Mon Jun 03, 2019 11:37 pm

enzo011 wrote:
He was not pulling back for 3 minutes. He may have said he was pulling back but looking at the plot points he was not pulling back for 3 minutes. If the PNF was looking at the PF sidestick for the moments he was not pulling back it wouldn't have mattered. In any case I believe pilots are trained to look at the instruments and not what their eyes are telling them so it would have been some miraculous catch from the PNF to catch that the aircraft was flown into a stall by looking away from the instruments he was trained to.

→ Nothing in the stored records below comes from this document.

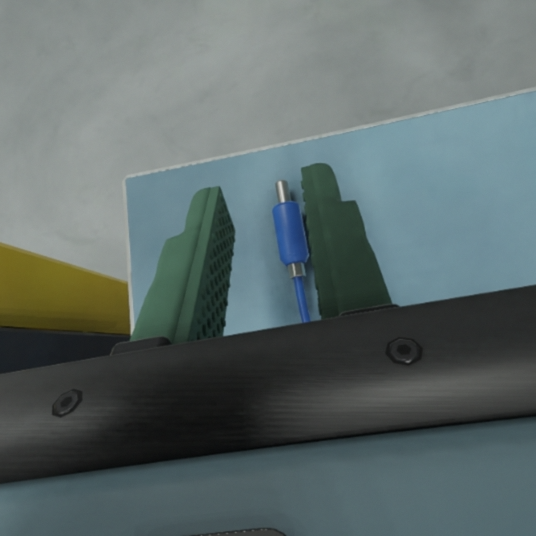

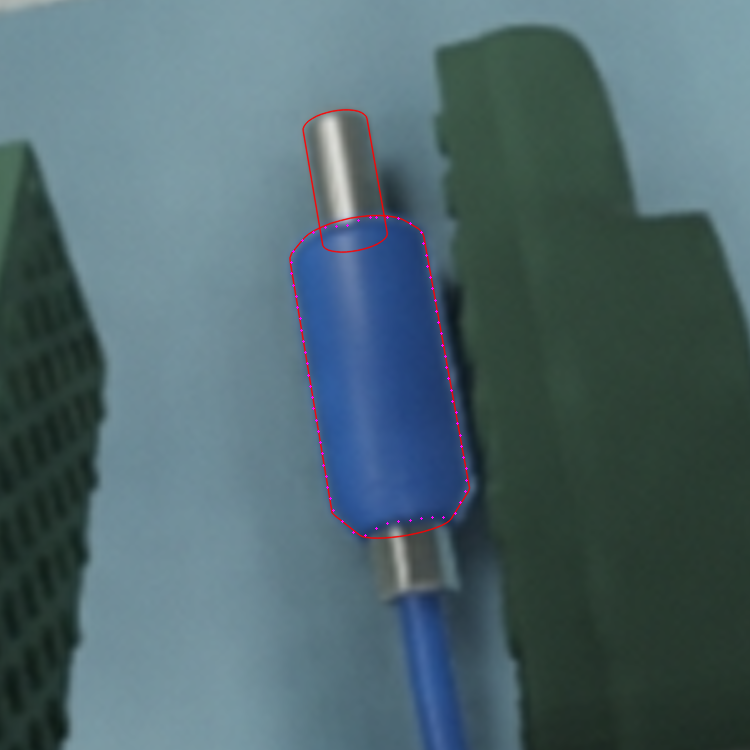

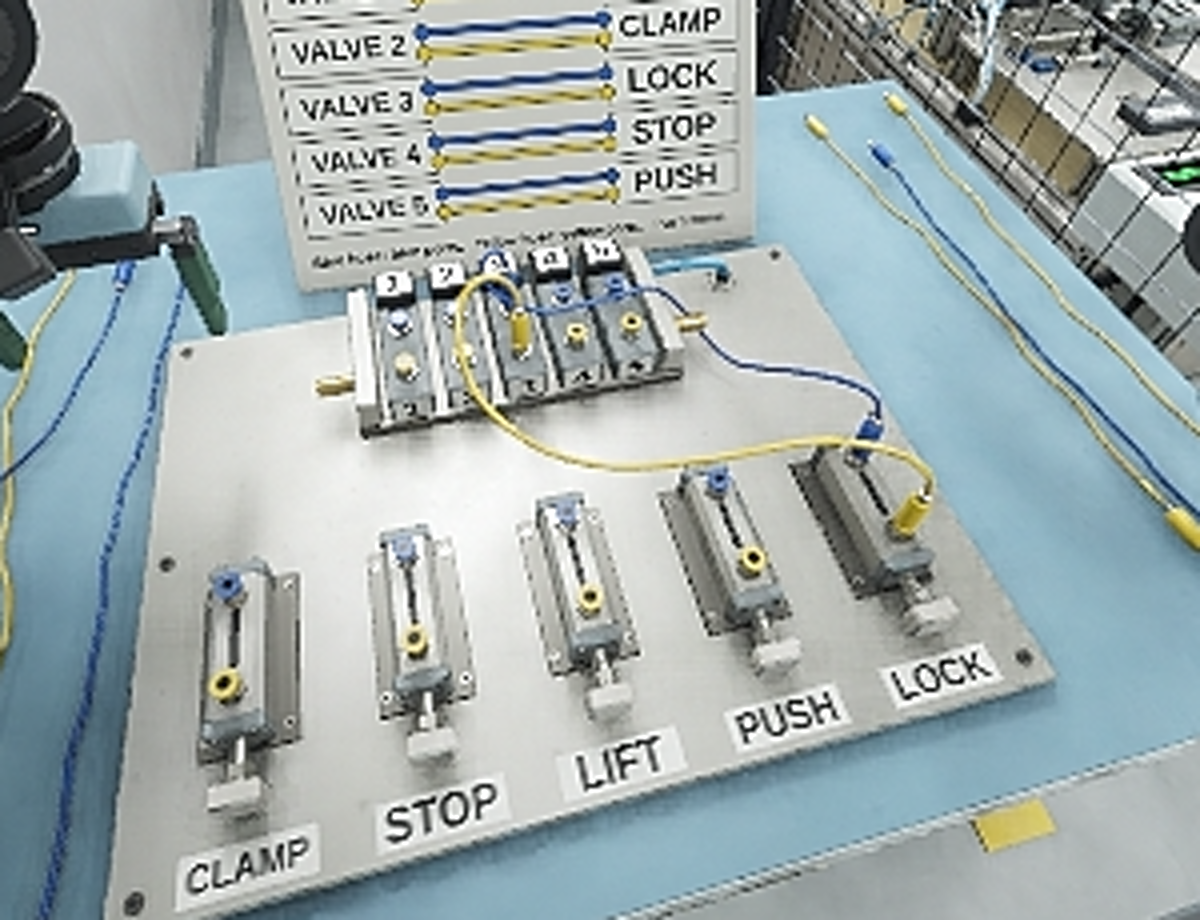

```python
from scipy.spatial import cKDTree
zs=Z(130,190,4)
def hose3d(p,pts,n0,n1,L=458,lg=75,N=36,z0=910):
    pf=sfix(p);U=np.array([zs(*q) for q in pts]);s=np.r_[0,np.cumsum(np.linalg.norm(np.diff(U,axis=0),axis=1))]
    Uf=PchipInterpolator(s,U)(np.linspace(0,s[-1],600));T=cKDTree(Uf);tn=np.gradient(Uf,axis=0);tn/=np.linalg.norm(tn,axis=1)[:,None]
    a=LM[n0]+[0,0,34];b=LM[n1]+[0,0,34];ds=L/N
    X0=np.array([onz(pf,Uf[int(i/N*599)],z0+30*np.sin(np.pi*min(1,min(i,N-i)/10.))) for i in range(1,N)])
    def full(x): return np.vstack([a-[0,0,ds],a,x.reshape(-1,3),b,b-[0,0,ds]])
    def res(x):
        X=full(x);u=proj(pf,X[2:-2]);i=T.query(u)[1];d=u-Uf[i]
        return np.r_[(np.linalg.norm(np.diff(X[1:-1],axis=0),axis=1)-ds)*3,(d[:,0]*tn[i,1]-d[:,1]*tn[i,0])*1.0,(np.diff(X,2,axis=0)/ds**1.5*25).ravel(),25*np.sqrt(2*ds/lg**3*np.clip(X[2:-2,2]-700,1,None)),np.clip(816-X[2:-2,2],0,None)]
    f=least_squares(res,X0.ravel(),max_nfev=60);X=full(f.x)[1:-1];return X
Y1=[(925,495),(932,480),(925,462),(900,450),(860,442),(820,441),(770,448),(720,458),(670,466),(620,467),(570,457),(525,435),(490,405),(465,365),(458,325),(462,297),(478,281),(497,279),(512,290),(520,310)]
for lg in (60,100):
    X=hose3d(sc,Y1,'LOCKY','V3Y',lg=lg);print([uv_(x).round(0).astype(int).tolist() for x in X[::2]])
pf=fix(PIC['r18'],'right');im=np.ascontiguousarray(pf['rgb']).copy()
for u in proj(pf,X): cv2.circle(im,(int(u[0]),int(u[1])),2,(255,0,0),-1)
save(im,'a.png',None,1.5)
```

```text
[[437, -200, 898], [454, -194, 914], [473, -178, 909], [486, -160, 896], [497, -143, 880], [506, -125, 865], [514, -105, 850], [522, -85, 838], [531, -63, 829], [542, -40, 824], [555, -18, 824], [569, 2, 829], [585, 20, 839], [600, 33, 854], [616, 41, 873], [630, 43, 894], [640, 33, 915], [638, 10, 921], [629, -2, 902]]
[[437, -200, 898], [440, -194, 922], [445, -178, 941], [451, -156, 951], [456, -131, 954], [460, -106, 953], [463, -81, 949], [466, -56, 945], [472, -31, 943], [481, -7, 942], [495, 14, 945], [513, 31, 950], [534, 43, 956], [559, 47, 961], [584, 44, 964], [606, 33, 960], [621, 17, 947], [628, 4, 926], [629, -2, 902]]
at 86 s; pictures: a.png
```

Do you think pilots should be trained to look at the physical movement of yokes/sidesticks and the thrust controllers during an emergency? The main problem, as pointed out already, the aircraft was flown into a high altitude upset by the pilot for some unknown reason. This would have happened with yokes or feedback sidesticks.

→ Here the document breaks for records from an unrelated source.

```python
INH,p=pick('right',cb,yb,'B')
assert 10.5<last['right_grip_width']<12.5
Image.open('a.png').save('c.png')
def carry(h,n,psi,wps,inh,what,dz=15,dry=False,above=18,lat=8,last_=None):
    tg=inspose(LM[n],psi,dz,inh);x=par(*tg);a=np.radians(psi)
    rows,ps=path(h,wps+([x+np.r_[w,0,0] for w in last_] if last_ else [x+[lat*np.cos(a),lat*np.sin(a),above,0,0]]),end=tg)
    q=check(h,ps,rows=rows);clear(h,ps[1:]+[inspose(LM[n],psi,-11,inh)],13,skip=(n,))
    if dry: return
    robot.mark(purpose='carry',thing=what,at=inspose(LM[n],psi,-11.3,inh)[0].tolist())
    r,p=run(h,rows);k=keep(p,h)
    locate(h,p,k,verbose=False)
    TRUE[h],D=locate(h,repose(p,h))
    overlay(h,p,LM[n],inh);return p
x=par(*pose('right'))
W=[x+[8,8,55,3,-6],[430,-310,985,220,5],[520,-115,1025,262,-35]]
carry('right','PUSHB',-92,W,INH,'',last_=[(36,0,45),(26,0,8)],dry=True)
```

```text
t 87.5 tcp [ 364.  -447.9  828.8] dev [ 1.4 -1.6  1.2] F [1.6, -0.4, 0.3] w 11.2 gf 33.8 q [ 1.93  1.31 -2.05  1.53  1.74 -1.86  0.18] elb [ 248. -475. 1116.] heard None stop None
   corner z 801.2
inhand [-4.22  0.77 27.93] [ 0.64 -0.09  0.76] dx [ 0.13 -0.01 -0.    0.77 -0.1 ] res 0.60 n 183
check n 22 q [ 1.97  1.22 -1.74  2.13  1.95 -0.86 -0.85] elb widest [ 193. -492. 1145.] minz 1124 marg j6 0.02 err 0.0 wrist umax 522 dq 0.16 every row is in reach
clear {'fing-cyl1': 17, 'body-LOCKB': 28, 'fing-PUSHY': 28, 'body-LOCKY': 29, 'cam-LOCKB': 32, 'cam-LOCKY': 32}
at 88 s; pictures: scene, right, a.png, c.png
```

We debated this recently in another thread and there are many industry professionals that believe the present Airbus sidestick set up has this one drawback of inputs being visible or known only to the pilot making them. This doesn't mean that sidesticks are defective or that yokes are a better design. But the latest advents in sidestick functionality all address this issue by making each stick move in tandem with the other. Bonin would've flown any aircraft and with any "wheel" type into coffin's corner. Nevertheless, with a traditional yoke it is very likely Robert would've noticed those early critical nose up inputs, even while staying focused on his instruments, because the yoke would've been in his direct line of sight. Just maybe he would've caught those first inputs by Bonin and taken over the flying himself. As it stands, neither he nor the Captain was ever aware of the nose up inputs until Bonin blurted the fact out. Once again, here is Capt. Sullenberger discussing this exact topic at 1:38, and in explicit detail at 3:30.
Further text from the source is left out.